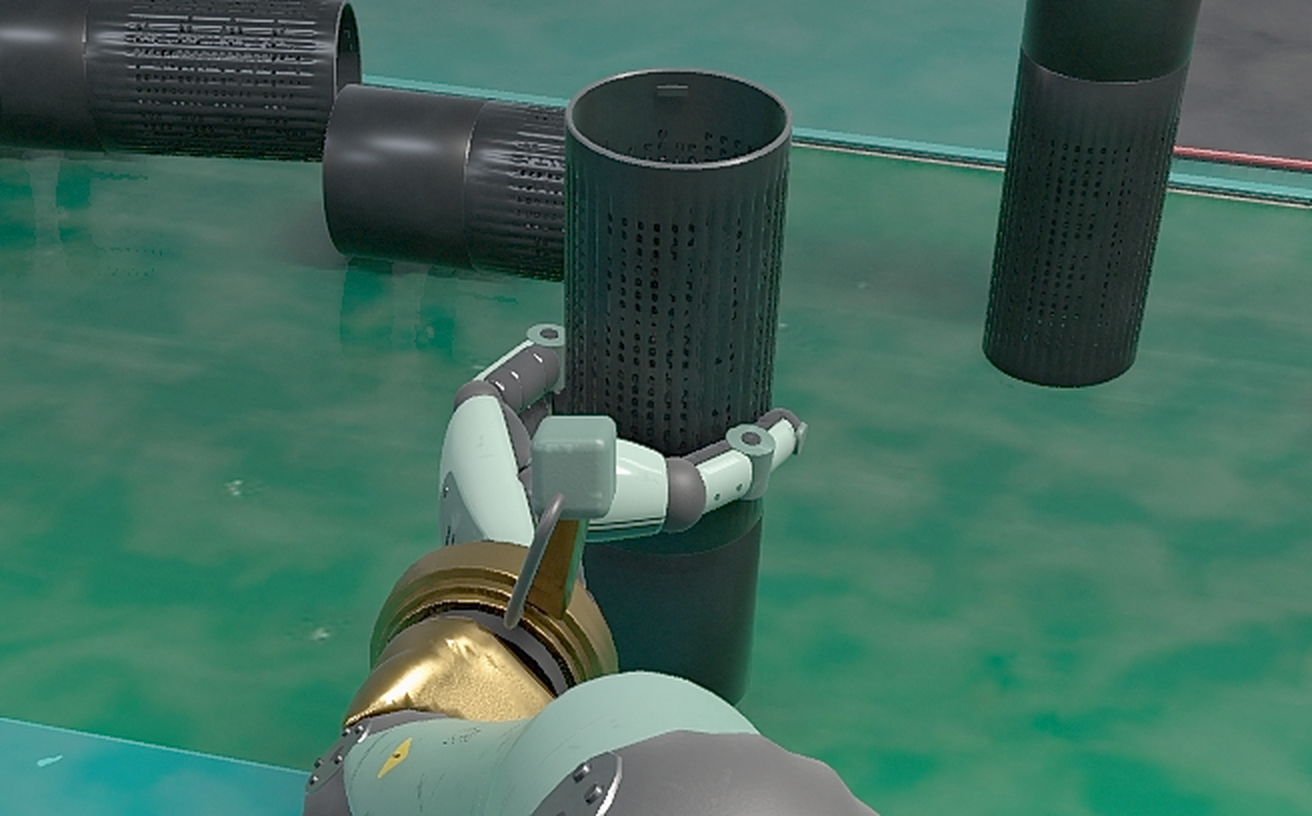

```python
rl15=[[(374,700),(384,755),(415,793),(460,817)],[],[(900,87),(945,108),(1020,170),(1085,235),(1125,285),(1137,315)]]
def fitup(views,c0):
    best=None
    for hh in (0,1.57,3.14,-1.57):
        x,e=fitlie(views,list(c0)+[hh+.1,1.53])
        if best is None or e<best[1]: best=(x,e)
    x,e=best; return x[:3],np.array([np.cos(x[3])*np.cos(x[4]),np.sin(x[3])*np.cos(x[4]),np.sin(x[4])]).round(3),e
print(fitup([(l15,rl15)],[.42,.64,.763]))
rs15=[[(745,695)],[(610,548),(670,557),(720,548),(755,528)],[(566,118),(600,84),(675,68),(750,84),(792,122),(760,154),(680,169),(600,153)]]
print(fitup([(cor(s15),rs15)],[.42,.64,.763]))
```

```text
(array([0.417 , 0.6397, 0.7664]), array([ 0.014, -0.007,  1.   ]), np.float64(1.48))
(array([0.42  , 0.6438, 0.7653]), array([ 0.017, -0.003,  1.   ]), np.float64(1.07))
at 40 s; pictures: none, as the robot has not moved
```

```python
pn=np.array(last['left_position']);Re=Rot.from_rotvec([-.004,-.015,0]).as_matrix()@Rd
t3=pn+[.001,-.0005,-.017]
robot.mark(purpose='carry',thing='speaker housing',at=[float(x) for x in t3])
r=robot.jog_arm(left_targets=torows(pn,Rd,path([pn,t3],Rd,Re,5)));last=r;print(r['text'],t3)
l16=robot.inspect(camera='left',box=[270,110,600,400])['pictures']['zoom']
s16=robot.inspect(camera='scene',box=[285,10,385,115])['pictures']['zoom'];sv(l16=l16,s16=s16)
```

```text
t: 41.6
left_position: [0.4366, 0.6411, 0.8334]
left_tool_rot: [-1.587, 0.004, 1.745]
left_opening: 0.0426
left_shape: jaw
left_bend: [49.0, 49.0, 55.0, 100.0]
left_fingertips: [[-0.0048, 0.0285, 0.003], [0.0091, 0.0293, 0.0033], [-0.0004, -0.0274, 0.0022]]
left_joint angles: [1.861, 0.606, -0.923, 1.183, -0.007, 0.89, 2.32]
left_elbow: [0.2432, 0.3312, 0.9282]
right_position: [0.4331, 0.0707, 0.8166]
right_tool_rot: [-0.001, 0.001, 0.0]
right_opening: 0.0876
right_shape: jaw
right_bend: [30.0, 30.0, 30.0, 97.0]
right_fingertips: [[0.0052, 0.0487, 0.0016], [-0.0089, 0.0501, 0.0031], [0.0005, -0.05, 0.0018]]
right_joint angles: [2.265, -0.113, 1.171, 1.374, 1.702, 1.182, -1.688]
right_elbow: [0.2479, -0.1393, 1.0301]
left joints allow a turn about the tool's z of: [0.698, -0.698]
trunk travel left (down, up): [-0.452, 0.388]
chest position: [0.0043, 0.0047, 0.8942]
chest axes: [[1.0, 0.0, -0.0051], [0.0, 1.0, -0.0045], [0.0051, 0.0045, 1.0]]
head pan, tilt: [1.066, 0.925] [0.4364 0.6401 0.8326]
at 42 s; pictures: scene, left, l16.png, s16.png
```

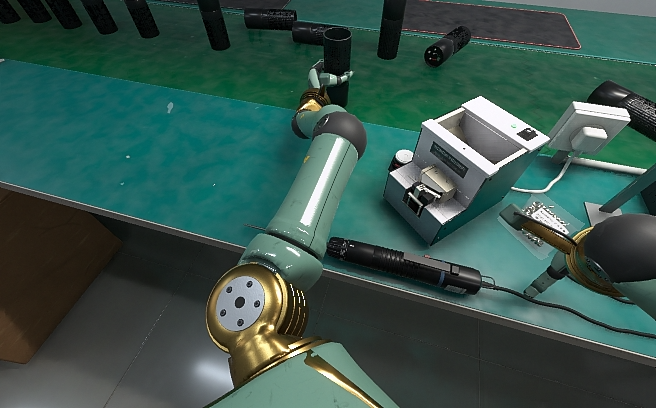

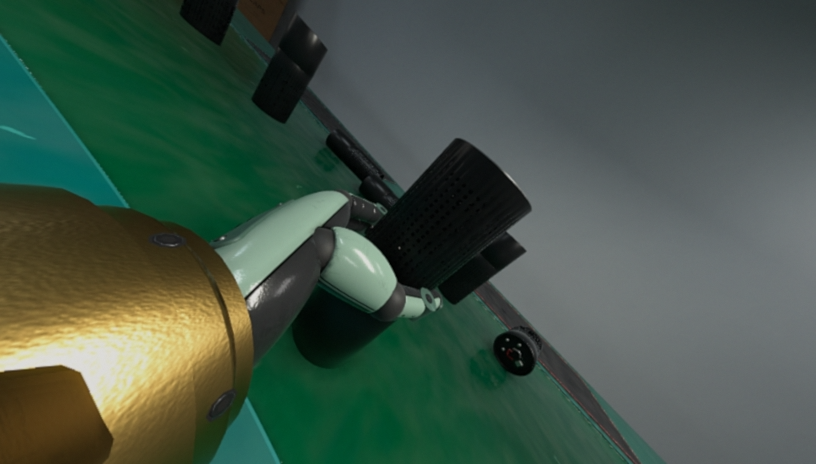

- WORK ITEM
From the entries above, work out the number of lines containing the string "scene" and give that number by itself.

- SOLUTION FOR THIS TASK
2